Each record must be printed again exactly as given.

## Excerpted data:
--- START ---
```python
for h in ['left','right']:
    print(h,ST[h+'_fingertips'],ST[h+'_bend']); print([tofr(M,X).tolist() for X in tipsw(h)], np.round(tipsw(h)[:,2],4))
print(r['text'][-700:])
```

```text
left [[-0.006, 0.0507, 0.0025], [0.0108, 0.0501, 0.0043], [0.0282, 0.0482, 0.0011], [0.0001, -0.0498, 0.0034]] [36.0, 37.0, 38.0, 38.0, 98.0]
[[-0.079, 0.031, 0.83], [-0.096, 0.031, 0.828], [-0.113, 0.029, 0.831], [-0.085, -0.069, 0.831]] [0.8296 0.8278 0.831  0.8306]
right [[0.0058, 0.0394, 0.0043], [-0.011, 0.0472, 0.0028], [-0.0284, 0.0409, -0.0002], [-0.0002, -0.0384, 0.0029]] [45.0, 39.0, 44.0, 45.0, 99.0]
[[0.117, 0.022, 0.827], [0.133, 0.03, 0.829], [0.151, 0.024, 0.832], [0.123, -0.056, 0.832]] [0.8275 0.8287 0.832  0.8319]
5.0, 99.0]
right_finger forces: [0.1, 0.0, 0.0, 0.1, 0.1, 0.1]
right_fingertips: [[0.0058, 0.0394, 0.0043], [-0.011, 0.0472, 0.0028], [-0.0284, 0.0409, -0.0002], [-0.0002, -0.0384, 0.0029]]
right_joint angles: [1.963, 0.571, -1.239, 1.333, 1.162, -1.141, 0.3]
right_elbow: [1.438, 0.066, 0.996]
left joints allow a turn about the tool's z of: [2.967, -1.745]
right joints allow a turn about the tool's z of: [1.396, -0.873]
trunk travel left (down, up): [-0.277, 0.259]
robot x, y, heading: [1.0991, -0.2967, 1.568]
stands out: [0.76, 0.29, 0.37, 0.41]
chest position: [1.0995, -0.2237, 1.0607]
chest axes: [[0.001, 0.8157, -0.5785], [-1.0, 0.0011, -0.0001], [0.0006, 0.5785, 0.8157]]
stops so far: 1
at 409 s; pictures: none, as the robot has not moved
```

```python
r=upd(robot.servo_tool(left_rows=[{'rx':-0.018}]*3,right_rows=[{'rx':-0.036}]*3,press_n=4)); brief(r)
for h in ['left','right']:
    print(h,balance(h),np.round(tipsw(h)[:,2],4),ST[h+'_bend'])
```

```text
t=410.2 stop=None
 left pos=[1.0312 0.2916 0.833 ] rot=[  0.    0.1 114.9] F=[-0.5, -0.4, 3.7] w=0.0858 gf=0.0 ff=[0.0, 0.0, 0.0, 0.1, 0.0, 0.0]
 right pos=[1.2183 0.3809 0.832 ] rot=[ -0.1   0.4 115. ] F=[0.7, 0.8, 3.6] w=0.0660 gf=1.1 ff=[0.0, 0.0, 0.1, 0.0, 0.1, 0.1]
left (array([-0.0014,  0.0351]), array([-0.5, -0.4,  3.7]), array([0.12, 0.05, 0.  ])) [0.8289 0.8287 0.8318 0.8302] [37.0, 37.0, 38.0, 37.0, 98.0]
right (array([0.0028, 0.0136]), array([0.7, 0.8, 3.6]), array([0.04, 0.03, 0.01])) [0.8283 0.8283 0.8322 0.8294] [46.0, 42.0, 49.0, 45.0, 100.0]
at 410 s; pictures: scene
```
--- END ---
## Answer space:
```python
for h in ['left','right']:
    print(h,ST[h+'_fingertips'],ST[h+'_bend']); print([tofr(M,X).tolist() for X in tipsw(h)], np.round(tipsw(h)[:,2],4))
print(r['text'][-700:])
```

```text
left [[-0.006, 0.0507, 0.0025], [0.0108, 0.0501, 0.0043], [0.0282, 0.0482, 0.0011], [0.0001, -0.0498, 0.0034]] [36.0, 37.0, 38.0, 38.0, 98.0]
[[-0.079, 0.031, 0.83], [-0.096, 0.031, 0.828], [-0.113, 0.029, 0.831], [-0.085, -0.069, 0.831]] [0.8296 0.8278 0.831  0.8306]
right [[0.0058, 0.0394, 0.0043], [-0.011, 0.0472, 0.0028], [-0.0284, 0.0409, -0.0002], [-0.0002, -0.0384, 0.0029]] [45.0, 39.0, 44.0, 45.0, 99.0]
[[0.117, 0.022, 0.827], [0.133, 0.03, 0.829], [0.151, 0.024, 0.832], [0.123, -0.056, 0.832]] [0.8275 0.8287 0.832  0.8319]
5.0, 99.0]
right_finger forces: [0.1, 0.0, 0.0, 0.1, 0.1, 0.1]
right_fingertips: [[0.0058, 0.0394, 0.0043], [-0.011, 0.0472, 0.0028], [-0.0284, 0.0409, -0.0002], [-0.0002, -0.0384, 0.0029]]
right_joint angles: [1.963, 0.571, -1.239, 1.333, 1.162, -1.141, 0.3]
right_elbow: [1.438, 0.066, 0.996]
left joints allow a turn about the tool's z of: [2.967, -1.745]
right joints allow a turn about the tool's z of: [1.396, -0.873]
trunk travel left (down, up): [-0.277, 0.259]
robot x, y, heading: [1.0991, -0.2967, 1.568]
stands out: [0.76, 0.29, 0.37, 0.41]
chest position: [1.0995, -0.2237, 1.0607]
chest axes: [[0.001, 0.8157, -0.5785], [-1.0, 0.0011, -0.0001], [0.0006, 0.5785, 0.8157]]
stops so far: 1
at 409 s; pictures: none, as the robot has not moved
```

```python
r=upd(robot.servo_tool(left_rows=[{'rx':-0.018}]*3,right_rows=[{'rx':-0.036}]*3,press_n=4)); brief(r)
for h in ['left','right']:
    print(h,balance(h),np.round(tipsw(h)[:,2],4),ST[h+'_bend'])
```

```text
t=410.2 stop=None
 left pos=[1.0312 0.2916 0.833 ] rot=[  0.    0.1 114.9] F=[-0.5, -0.4, 3.7] w=0.0858 gf=0.0 ff=[0.0, 0.0, 0.0, 0.1, 0.0, 0.0]
 right pos=[1.2183 0.3809 0.832 ] rot=[ -0.1   0.4 115. ] F=[0.7, 0.8, 3.6] w=0.0660 gf=1.1 ff=[0.0, 0.0, 0.1, 0.0, 0.1, 0.1]
left (array([-0.0014,  0.0351]), array([-0.5, -0.4,  3.7]), array([0.12, 0.05, 0.  ])) [0.8289 0.8287 0.8318 0.8302] [37.0, 37.0, 38.0, 37.0, 98.0]
right (array([0.0028, 0.0136]), array([0.7, 0.8, 3.6]), array([0.04, 0.03, 0.01])) [0.8283 0.8283 0.8322 0.8294] [46.0, 42.0, 49.0, 45.0, 100.0]
at 410 s; pictures: scene
```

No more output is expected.